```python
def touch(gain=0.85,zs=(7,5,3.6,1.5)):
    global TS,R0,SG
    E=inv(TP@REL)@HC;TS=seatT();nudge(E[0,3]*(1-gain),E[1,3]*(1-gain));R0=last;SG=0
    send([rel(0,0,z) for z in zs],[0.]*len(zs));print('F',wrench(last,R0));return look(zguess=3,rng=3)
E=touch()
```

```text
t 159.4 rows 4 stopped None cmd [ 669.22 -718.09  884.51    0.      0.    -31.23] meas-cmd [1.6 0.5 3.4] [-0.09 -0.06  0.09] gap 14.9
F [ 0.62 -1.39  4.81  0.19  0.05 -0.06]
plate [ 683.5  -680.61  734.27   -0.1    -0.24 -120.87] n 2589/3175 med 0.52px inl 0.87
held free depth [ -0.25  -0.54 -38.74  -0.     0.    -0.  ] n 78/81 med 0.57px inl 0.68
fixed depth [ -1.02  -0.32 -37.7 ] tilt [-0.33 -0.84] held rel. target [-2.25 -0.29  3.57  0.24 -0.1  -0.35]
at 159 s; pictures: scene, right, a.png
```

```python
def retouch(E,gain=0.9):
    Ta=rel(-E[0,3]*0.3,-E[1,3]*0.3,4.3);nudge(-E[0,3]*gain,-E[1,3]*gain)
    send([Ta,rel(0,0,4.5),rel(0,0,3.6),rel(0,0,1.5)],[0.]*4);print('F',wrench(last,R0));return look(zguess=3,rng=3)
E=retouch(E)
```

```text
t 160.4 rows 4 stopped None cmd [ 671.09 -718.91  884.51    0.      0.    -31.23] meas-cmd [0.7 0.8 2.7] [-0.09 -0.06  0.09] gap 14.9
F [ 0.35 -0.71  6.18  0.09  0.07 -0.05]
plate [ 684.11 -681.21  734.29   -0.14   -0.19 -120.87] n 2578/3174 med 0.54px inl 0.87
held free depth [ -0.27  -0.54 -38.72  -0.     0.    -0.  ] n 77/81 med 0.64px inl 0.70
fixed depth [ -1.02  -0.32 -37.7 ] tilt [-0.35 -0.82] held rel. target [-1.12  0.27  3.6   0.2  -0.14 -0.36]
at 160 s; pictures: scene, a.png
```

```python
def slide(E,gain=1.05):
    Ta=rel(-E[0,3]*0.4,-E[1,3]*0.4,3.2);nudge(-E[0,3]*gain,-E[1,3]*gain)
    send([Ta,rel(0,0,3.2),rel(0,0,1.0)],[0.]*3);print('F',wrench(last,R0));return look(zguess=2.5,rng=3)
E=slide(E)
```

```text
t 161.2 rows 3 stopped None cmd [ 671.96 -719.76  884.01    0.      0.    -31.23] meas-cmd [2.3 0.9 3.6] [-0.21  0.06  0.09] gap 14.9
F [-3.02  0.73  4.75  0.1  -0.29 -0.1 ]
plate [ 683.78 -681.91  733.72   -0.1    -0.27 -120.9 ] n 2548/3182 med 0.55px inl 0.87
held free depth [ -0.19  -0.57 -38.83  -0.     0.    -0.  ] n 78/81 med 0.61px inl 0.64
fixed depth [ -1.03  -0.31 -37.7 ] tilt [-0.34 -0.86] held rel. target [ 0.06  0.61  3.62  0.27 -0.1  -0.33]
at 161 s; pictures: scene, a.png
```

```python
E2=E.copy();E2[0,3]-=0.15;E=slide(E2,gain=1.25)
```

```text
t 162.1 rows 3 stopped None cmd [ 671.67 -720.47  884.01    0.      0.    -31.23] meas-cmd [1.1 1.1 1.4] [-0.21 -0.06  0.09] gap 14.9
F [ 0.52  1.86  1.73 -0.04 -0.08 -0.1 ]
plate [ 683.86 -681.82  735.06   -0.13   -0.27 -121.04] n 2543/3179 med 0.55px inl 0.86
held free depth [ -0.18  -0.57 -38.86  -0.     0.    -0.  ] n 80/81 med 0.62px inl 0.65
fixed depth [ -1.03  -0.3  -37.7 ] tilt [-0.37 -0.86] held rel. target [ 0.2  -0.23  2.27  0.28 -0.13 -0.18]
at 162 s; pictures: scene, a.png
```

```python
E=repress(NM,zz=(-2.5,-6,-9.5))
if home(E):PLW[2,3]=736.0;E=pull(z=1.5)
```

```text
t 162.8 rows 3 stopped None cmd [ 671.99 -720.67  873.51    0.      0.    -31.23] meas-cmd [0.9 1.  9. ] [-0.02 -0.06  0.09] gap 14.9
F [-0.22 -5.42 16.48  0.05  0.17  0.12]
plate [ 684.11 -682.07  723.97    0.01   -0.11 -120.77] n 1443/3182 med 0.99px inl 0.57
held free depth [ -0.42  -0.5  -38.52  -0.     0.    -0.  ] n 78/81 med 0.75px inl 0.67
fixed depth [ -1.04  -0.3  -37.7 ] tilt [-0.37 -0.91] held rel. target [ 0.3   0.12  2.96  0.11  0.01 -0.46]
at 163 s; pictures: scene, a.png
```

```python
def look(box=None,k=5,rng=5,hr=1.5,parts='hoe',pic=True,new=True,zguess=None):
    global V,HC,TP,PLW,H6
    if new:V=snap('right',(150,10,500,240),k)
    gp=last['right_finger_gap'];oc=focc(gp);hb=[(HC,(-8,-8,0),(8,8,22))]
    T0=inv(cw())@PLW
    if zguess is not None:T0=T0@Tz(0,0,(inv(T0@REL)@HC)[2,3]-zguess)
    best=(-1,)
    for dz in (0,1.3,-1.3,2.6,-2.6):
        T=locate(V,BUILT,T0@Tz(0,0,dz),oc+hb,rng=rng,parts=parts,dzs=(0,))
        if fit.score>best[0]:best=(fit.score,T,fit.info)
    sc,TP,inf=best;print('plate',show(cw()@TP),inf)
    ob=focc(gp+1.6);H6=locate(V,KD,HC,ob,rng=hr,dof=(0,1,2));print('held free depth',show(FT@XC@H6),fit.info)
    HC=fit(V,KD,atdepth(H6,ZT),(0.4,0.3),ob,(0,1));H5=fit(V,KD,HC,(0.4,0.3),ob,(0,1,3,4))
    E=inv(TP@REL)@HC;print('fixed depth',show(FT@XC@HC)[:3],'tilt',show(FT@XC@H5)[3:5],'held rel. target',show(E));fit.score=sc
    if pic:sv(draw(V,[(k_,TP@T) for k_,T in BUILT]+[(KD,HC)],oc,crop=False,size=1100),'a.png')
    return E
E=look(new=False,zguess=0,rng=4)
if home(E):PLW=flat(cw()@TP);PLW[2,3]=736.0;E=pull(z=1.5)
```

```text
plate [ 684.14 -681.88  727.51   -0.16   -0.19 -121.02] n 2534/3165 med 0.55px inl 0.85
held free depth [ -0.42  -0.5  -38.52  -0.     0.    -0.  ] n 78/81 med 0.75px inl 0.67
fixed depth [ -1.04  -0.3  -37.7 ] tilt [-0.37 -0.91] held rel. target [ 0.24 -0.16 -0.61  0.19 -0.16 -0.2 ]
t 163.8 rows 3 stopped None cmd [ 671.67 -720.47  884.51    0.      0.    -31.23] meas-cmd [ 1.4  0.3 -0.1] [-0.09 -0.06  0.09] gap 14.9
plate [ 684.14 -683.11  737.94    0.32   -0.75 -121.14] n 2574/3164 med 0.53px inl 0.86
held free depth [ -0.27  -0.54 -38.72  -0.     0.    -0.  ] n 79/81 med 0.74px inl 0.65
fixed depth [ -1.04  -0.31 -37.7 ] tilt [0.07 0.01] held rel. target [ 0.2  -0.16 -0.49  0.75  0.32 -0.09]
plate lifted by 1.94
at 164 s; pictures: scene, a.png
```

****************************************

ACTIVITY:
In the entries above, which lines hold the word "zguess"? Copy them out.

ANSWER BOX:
    send([rel(0,0,z) for z in zs],[0.]*len(zs));print('F',wrench(last,R0));return look(zguess=3,rng=3)
    send([Ta,rel(0,0,4.5),rel(0,0,3.6),rel(0,0,1.5)],[0.]*4);print('F',wrench(last,R0));return look(zguess=3,rng=3)
    send([Ta,rel(0,0,3.2),rel(0,0,1.0)],[0.]*3);print('F',wrench(last,R0));return look(zguess=2.5,rng=3)
def look(box=None,k=5,rng=5,hr=1.5,parts='hoe',pic=True,new=True,zguess=None):
    if zguess is not None:T0=T0@Tz(0,0,(inv(T0@REL)@HC)[2,3]-zguess)
E=look(new=False,zguess=0,rng=4)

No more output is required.